隠し事
「隠していることってどういうことですか?」
ジト~、とシエラから疑いの眼が向けられる。
「メルト村が襲撃されたことは、間違いなく本当のことで、こいつが強くなりたい理由も半分はその通りだろう。けど、確信はないが、こいつが強くなりたい理由はそれだけじゃないと俺は思う」
シエラは先ほどの会話を、必死に思い返す。
だが、魔王が言うように、どこをどう見ても目の前のドラゴンが何かを隠している様子は感じられなかった。
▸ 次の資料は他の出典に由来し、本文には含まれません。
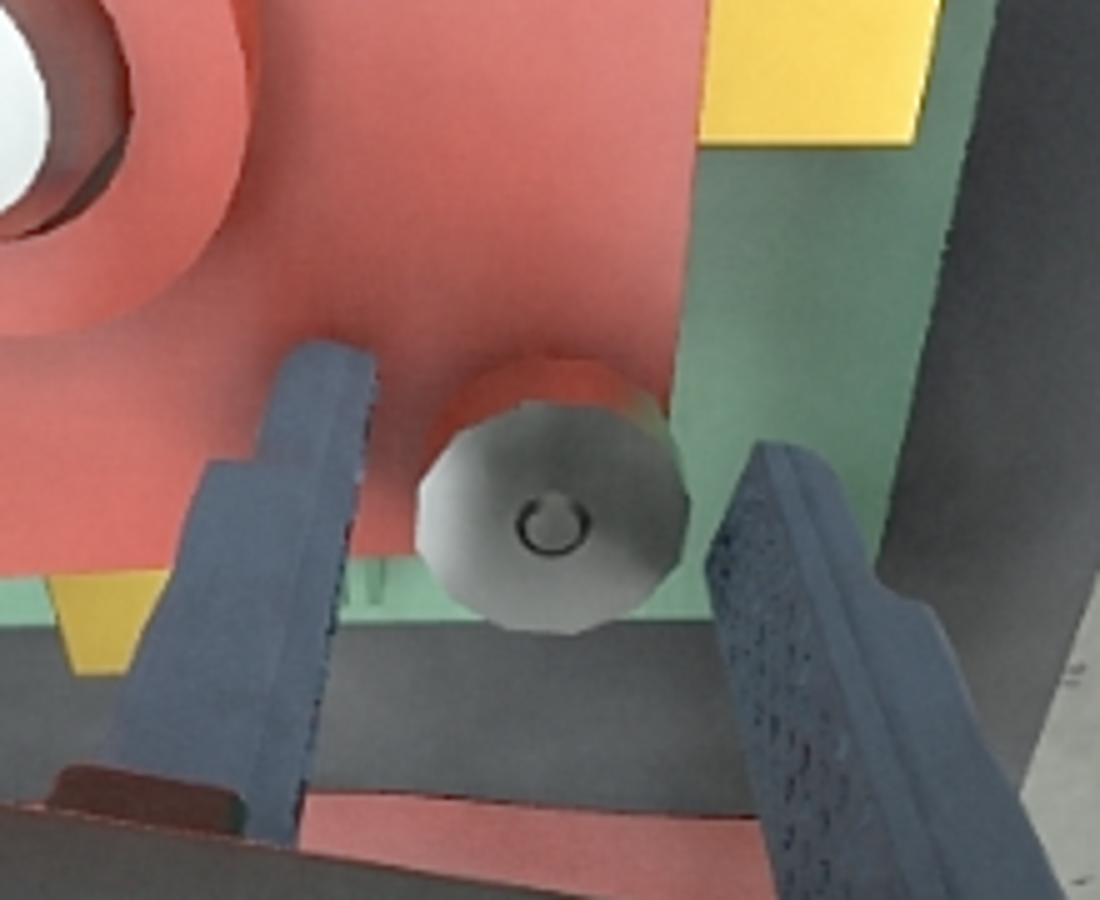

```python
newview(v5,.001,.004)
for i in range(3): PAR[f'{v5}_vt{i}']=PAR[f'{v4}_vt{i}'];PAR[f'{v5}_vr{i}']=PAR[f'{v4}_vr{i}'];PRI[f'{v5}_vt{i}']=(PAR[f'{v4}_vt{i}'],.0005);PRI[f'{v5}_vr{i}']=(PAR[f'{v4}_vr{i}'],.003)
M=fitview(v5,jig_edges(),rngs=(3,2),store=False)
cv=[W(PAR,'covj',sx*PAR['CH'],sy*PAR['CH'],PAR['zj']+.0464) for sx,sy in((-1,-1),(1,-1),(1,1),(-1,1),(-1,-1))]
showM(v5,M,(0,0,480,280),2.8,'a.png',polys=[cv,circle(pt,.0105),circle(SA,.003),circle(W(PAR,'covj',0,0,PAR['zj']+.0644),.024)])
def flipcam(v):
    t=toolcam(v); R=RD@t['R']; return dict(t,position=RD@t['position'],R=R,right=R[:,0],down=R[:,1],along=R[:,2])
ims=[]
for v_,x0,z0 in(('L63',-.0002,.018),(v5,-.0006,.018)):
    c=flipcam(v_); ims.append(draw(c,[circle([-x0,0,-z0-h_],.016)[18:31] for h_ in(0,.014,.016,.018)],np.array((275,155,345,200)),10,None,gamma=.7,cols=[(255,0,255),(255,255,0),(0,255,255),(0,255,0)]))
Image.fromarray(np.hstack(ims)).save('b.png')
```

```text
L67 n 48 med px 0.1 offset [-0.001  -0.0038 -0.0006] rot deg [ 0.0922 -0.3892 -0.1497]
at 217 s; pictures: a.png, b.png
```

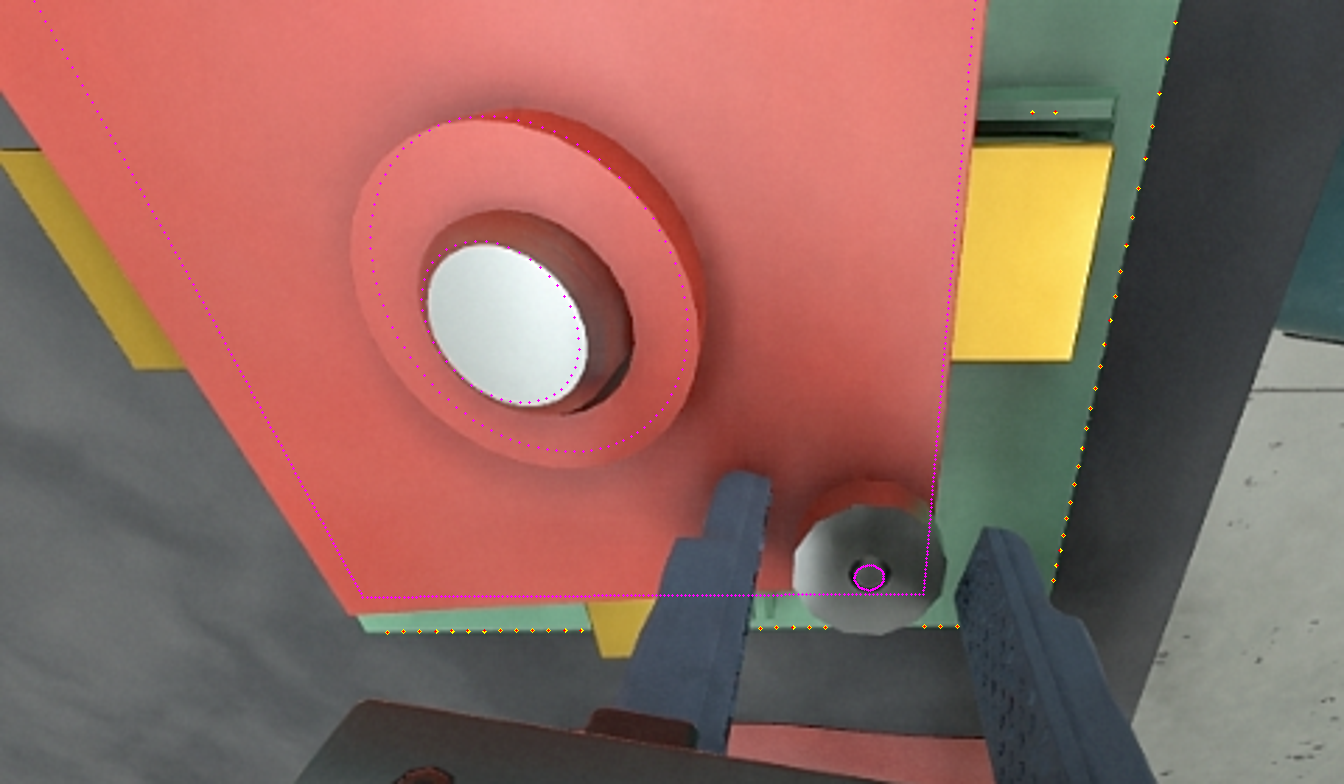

「あの、なんで魔王様はそれだけじゃないと思ったんですか?」
「さあな。強いて言うなら…勘だな」
「勘って………」
それはほんの少しの違和感だった。
これだ、という決定的な証拠は無いものの、何かが引っかかる。本人に、隠し事なんてしていない、と言われればそれまでの話だが…
今目の前には、その本人がいる。なら、聞かない手はない。
「俺の推測は合っているか?」
魔王に問われたベルフェルトは、観念したといった風に溜息をこぼした。
「やっぱり魔王様はすごいですね。魔王様の言った通り、僕は隠し事をしていました。すみません…」
申し訳なさそうに、ベルフェルトが頭を下げる。
その様子を見て、「本当に隠し事をしていたんだ…」と、シエラが心底驚いていた。
魔王の勘はよく当たるってな、と魔王が自信満々に胸を張っている。
魔王自身さえも、勘が的中したことに驚愕している中。ただ一人、誰よりも魔王の事を見てきたセバスチャンだけは、魔王がベルフェルトの隠し事を見破ったのは決して勘ではないと気づいていた。
それは、『魔王のお悩み相談室』を開いてから、相談へやってきた様々な人の悩みを真剣に聞いて手に入れた、観察眼だった。言うなれば、努力の結晶だ。
セバスチャンは、魔王の頭を撫でたい気持ちをグッと堪え、まずは目の前の問題を解決することを優先させる。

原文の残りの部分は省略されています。